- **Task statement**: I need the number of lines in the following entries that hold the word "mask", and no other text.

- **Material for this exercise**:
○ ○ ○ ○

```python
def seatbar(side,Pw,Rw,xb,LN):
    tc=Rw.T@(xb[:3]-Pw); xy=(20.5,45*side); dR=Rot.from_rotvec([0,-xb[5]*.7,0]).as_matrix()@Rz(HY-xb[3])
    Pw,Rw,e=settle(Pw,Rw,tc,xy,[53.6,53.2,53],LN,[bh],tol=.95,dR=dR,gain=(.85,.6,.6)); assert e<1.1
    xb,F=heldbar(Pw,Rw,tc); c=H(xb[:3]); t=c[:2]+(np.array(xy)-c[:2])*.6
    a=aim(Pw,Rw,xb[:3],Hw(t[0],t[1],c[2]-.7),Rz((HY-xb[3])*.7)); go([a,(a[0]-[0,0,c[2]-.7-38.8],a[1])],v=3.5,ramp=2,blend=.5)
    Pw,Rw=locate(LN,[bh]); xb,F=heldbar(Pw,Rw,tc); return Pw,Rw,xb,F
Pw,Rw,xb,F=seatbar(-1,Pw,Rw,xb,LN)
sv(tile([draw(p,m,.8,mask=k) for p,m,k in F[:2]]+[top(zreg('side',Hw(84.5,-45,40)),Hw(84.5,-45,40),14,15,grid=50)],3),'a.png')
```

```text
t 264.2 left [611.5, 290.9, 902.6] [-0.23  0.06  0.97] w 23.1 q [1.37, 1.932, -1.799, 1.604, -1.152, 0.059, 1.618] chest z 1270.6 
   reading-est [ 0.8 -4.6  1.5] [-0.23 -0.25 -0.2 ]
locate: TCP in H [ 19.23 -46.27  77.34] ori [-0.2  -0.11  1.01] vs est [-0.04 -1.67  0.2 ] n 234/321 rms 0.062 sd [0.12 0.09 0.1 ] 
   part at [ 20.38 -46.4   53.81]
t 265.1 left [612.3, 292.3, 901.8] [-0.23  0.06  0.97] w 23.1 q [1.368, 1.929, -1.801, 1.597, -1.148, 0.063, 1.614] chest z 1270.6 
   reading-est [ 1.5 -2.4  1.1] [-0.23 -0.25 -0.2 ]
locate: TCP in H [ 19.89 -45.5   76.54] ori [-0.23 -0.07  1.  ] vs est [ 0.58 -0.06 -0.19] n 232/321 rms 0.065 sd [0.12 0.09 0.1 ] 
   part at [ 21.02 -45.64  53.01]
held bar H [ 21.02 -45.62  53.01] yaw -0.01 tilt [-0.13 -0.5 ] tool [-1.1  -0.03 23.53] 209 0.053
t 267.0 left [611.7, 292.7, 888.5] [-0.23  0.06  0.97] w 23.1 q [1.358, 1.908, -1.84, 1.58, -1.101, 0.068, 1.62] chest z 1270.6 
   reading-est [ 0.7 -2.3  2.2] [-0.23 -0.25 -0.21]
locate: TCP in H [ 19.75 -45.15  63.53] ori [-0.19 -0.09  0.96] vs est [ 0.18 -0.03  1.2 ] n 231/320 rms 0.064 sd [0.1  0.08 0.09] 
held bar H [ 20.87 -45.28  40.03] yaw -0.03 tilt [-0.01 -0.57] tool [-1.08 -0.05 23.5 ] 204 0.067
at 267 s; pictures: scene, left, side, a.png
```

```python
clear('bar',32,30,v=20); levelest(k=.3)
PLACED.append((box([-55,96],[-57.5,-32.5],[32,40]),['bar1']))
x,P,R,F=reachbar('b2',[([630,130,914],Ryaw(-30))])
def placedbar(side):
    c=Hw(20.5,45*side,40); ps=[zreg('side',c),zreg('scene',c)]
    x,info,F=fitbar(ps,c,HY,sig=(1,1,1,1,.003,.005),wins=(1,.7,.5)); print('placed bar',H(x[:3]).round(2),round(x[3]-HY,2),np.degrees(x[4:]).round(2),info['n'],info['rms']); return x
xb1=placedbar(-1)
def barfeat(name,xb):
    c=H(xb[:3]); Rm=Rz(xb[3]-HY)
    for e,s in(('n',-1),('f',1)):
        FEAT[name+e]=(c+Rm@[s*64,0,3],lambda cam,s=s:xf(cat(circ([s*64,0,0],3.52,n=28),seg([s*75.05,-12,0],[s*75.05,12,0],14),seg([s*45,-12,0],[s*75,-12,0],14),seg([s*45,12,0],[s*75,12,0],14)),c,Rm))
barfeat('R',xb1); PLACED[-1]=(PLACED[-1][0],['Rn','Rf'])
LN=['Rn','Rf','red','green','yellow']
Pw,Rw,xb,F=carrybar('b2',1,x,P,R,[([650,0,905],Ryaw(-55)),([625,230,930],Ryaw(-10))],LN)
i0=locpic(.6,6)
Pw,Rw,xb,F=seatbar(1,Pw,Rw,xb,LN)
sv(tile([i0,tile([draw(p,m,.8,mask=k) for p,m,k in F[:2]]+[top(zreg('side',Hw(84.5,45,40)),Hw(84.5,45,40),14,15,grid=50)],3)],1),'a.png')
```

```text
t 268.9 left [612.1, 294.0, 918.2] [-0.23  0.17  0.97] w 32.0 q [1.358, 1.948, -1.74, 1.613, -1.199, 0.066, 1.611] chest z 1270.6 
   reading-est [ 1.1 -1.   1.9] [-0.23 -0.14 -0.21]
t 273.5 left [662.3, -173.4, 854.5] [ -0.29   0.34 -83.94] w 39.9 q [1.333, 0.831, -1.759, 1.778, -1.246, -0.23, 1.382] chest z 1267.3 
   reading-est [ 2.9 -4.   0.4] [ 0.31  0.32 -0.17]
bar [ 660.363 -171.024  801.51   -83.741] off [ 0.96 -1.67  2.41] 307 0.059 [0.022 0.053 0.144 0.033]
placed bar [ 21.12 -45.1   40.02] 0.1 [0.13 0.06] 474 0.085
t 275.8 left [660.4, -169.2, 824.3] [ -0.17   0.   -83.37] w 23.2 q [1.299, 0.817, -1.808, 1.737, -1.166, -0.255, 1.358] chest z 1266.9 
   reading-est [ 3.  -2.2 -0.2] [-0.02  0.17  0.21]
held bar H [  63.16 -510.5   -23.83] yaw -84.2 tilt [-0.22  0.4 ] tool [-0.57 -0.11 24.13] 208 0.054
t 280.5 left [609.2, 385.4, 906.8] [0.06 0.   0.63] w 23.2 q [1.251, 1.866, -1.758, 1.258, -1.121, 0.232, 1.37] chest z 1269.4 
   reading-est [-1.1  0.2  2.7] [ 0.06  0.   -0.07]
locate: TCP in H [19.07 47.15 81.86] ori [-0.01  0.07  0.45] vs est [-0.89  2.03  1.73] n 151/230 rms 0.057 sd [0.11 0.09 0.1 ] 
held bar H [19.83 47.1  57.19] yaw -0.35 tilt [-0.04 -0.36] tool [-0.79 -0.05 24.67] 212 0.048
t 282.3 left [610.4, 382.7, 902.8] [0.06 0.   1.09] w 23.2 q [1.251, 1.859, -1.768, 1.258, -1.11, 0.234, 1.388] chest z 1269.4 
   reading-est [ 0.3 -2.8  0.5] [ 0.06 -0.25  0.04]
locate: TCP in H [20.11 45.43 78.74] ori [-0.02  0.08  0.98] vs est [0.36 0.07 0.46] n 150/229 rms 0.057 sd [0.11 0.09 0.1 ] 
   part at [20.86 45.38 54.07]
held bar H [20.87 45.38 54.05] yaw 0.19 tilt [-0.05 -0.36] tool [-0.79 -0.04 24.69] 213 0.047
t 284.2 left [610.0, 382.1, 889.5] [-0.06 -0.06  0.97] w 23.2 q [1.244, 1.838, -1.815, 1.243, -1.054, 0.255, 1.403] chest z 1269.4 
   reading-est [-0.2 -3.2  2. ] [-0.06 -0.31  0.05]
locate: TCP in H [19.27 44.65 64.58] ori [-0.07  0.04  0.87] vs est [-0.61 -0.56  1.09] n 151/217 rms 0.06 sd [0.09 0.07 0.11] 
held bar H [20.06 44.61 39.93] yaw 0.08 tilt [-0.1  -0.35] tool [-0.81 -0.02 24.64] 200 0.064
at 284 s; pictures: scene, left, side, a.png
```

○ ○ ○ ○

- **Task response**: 2